Warenkunde



Das Etikett

- klar, was drin ist

Auf der Verpackung steht alles, was der Käufer über Nudeln wissen muss. Wenn das Etikett besagt, dass die Teigwaren aus Hartweizen, Weichweizen, Dinkel oder Roggen hergestellt sind, enthalten sie auch nur diese Getreide:

  • Nudeln, die aus verschiedenen Körnern bestehen, heißen Mehrkorn-Teigwaren. Diese Dreikorn- oder Vierkorn-Nudeln müssen mindestens aus drei beziehungsweise vier verschiedenen gemahlenen Getreidesorten zusammengesetzt sein und von jeder Sorte mindestens fünf Prozent enthalten.
  • Teigwaren, auf deren Etikett "Vollkorn" steht, dürfen nur aus Vollkornmehl hergestellt sein.

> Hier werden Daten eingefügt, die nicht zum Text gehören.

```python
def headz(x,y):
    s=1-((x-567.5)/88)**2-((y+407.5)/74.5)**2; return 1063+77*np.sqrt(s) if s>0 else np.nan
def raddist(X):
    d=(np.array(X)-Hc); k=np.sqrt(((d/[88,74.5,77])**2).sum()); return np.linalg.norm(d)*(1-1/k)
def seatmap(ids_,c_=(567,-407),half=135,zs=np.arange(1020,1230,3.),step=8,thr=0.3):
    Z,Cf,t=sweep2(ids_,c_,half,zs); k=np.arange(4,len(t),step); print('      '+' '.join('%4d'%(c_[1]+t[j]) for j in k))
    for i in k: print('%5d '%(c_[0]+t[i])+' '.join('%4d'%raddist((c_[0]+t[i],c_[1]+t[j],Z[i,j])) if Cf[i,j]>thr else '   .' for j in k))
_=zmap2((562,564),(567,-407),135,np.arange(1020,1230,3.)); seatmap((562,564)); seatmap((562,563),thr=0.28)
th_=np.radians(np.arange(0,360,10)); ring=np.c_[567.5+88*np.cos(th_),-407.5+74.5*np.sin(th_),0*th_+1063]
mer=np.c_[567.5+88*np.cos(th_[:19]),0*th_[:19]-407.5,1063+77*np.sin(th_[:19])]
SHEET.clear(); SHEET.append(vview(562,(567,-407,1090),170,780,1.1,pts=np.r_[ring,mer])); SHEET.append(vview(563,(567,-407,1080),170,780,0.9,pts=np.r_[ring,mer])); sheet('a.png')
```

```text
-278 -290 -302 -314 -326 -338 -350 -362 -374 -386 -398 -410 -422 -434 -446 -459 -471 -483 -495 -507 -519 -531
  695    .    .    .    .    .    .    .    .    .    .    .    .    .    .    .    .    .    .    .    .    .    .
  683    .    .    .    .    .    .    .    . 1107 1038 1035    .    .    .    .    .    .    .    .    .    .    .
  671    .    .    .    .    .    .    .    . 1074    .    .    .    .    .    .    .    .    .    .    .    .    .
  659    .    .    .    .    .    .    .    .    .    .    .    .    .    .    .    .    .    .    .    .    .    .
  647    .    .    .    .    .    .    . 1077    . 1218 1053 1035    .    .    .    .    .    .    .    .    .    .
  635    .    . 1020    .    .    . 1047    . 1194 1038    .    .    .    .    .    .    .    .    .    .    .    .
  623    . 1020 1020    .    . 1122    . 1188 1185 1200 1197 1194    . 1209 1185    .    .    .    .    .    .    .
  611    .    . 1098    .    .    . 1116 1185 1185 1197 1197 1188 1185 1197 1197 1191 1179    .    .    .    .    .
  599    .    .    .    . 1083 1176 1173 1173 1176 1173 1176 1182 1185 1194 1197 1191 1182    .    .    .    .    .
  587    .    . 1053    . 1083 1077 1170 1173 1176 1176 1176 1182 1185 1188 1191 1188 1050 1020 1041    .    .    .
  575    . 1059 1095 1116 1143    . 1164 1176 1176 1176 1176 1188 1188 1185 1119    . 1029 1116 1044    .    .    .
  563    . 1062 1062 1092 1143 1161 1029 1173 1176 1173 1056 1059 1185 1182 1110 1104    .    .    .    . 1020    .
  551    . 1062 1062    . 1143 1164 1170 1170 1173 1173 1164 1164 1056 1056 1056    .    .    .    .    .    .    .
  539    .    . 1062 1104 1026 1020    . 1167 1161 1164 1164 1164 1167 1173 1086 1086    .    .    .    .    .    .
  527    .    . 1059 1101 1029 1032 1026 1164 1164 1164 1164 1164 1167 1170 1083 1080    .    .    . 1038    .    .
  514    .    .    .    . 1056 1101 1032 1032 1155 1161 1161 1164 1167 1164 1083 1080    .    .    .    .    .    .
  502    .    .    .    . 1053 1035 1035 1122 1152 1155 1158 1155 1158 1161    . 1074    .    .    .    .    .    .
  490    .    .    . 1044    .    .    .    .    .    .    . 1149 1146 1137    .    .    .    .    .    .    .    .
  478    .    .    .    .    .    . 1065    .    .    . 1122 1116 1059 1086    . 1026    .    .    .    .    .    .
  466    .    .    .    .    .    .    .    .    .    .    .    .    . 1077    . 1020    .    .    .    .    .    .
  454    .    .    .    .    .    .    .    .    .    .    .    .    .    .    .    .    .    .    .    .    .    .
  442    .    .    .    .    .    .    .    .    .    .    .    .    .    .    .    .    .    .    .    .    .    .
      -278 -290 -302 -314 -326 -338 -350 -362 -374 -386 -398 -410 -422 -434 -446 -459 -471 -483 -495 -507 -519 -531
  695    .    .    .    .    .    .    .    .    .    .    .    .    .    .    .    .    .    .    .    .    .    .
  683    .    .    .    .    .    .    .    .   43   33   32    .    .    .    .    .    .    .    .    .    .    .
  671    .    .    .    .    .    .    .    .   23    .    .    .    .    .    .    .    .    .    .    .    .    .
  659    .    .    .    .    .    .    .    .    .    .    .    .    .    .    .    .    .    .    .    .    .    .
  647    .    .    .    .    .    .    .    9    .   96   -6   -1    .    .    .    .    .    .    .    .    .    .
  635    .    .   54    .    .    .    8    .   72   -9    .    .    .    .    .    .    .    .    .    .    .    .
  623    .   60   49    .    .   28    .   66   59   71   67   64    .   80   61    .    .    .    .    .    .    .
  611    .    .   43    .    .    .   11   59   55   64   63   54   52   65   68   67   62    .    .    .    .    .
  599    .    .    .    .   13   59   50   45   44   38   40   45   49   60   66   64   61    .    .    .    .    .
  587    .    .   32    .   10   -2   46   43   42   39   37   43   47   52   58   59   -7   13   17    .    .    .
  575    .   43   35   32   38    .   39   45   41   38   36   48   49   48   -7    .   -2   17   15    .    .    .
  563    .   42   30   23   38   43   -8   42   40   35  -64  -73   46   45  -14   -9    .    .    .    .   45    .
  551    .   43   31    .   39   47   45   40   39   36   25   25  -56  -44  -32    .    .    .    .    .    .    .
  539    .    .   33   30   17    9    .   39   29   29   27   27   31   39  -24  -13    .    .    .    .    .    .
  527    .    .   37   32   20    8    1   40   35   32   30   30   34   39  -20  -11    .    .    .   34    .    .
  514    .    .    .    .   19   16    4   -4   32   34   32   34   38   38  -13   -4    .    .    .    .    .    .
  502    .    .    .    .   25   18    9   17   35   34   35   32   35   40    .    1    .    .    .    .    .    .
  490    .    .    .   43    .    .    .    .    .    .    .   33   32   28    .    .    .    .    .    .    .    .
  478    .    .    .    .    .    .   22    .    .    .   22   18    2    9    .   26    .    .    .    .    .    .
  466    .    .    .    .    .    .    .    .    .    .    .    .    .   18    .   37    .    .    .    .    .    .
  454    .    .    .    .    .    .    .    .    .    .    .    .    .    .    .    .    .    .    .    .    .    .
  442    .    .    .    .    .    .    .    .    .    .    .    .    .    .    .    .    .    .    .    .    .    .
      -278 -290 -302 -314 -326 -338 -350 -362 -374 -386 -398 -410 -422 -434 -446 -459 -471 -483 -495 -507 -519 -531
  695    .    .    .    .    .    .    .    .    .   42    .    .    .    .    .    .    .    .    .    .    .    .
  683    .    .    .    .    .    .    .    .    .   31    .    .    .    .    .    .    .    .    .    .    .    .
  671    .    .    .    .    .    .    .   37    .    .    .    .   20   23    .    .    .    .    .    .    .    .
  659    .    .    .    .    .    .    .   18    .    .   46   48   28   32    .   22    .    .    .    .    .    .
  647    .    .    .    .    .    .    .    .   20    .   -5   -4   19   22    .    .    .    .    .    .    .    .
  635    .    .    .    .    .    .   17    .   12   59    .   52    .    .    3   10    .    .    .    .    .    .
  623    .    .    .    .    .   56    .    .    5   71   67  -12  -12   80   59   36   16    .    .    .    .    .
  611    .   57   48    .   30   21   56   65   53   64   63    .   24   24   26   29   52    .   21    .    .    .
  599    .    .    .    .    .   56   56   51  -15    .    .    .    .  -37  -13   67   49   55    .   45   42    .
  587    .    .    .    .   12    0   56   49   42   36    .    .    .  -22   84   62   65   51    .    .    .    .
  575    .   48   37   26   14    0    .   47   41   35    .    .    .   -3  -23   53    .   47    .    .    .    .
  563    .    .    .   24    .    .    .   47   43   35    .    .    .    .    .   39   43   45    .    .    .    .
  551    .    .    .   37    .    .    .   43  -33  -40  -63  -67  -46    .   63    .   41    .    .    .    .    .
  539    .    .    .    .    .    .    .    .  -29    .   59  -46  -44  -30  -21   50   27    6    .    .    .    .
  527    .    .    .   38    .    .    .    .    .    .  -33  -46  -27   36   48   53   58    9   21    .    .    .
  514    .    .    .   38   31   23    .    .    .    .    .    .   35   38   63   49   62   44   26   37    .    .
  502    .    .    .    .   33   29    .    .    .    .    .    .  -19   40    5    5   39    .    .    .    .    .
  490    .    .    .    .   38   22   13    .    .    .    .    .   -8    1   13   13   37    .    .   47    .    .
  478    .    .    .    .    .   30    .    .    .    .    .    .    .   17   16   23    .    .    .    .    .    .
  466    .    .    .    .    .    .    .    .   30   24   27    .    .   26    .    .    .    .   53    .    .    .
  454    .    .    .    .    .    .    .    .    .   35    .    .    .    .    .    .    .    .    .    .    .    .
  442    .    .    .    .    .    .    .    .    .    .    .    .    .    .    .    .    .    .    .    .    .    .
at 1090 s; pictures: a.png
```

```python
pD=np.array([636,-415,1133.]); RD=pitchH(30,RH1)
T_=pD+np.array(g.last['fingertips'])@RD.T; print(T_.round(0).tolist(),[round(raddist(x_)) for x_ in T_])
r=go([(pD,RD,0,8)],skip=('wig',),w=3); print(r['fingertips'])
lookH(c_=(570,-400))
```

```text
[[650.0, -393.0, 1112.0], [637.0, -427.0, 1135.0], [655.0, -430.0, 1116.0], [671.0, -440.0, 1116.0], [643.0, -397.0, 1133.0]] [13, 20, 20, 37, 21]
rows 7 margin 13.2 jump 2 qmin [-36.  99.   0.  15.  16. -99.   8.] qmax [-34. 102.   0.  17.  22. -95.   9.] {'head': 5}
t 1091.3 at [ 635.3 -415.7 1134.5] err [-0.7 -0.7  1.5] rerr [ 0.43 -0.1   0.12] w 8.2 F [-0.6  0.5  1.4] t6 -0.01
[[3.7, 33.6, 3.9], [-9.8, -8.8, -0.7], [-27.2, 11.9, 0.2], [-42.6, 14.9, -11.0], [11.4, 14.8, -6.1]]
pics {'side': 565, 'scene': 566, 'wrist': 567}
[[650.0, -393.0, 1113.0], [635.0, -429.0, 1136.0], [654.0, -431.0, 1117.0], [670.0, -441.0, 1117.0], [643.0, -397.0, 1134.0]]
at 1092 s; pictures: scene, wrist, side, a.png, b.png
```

Auch alle anderen Zutaten kann der Käufer auf dem Etikett nachlesen. Beispielsweise erfährt er hier, wie groß der Eianteil der Teigwaren ist:

  • In Eiernudeln kommen auf ein Kilogramm Grieß mindestens 100 Gramm Ei, was zwei Eiern entspricht.
  • Eiernudeln mit hohem Eigehalt dürfen nur so bezeichnet werden, wenn mindestens 200 Gramm Ei oder vier Eier darin enthalten sind. Das gilt auch für Teigwaren, die den Namen "Hausmacher Eiernudeln" tragen.
  • Die Bezeichnung "mit sehr hohem Eigehalt" ist dann zulässig, wenn auf ein Kilogramm Grieß 300 Gramm Eimasse oder sechs Eier kommen. Dabei kann es sich jeweils um Vollei handeln, um eine entsprechende Menge Eigelb oder um eine Mischung aus beidem.


Das Etikett gibt auch Tipps für das Kochen der Nudeln. Damit die Nudeln ihren festen Biss behalten, sollte insbesondere die angegebene Kochzeit beachtet werden.

Natürlich kann der Käufer auf dem Etikett auch das Füllgewicht der Packung nachlesen sowie den Namen und den Sitz des Herstellers.